不過話剛剛說出口,我就開始自責起來:東東是那種很重感情的人,絕對不是一句“不值得“就能讓他擺脫的。

東東哽咽了。

“……好了,”我遞給他一張紙巾,措辭安慰他道,“別再想那麼多了,過去就過去了,要是難過的想哭就哭出來好了,反正這裡也沒外人……”

“我們認識不到49天,”我的話剛說一半,就被東東給打斷了:“49天……你知道她用了我多少錢嗎?”

“嗯???”我被這個問題弄呆住了。

“4000,4000塊錢,”東東忽然哈哈大笑了起來,笑聲中竟是充滿了苦澀的笑意,眼淚早已是順著他的臉頰流淌了下來。“我一大半個學期的生活費。”

“……你瘋啦?!”我一聽,馬上就呆掉了,莫說是東東他家境不富裕,就是我的家裡一下子要拿出4000塊錢來也一定夠嗆,我厲聲責罵起他來,“你還真捨得啊?那你下半學期不打算混啦?!”
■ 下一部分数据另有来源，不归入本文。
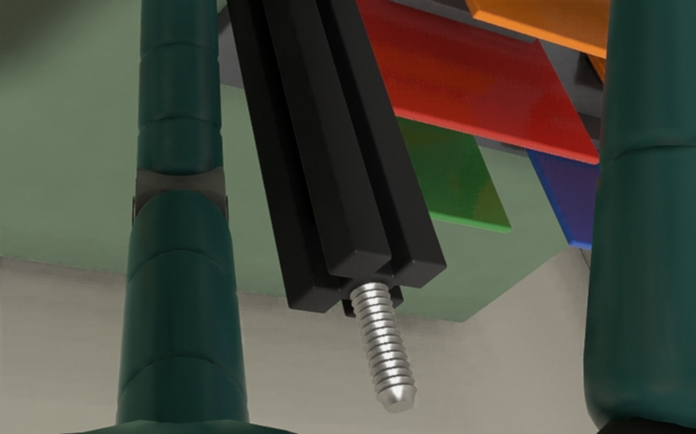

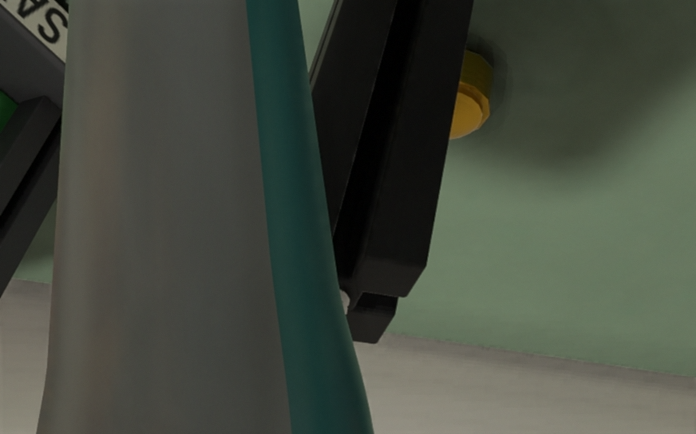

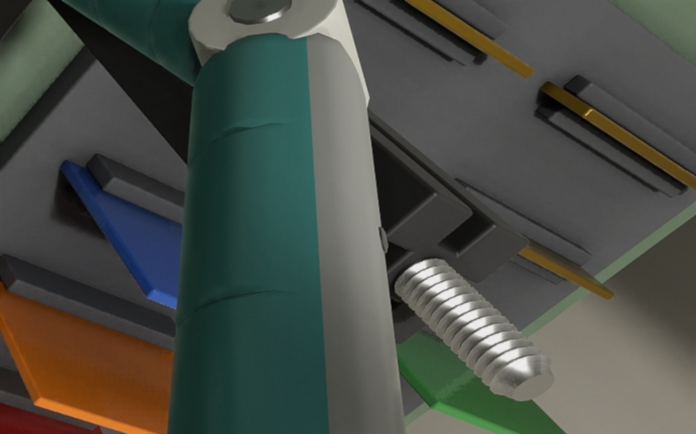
“我喜歡她,”東東居然對我的厲聲斥責完全無動於衷,但是,唯一的變化,就是他的眼神漸漸變得犀利起來,變得很認真,很堅決,“這49天的時間裡,我陪她逛了十四次街,雖然我可以給她買一點小東西,不過,如果要一直給她買衣服,皮包什麼的,我辦不到,也沒有能力辦到。”這倒是實話。

“……然後呢?”我問他,“就因為這個,她跟你才……”

東東什麼也沒有和我說,不過他的沉默卻早已經回答了我。

“這樣的女人你還留戀什麼呀!”我這回完全沒想那麼多了,直接了當的跟他說,“還沒看出來?她只是把你當作了銀行,不是戀人啊,你何必為了這樣一個女的付出這麼多呢?”

“……我不知道。”東東搖搖頭,淚水灑滿了臉龐,“我只是喜歡他……哪怕她真的不把我當做她的男朋友……”

我聽了,忽然有種說不出的滋味,這話我從來沒聽他說過,也決然想不到一向性格內向的東東,也會有這樣的一面。

“我……喜歡的她,不應該是這樣的……”東東忍不住痛哭了起來,哭的聲音也沙啞了,我怔怔不已,完全被震撼了,我長這麼大,還是頭一次見到一個男人能哭成這樣,這需要被傷成什麼樣才會有這樣巨大的傷心啊。

“她怎麼可以……”東東失聲慟哭起來。

然後,變成了嚎啕大哭。

我幾次想要說什麼,最後都卡在了喉嚨裡,硬是說不出來。店裡煙霧瀰漫,我卻感覺不到絲毫的溫暖,彷彿掉進了冰洞裡一樣,巨大的黑暗吞噬了東東的悲傷,他從我手裡奪過了酒瓶,這次,我沒有阻止他。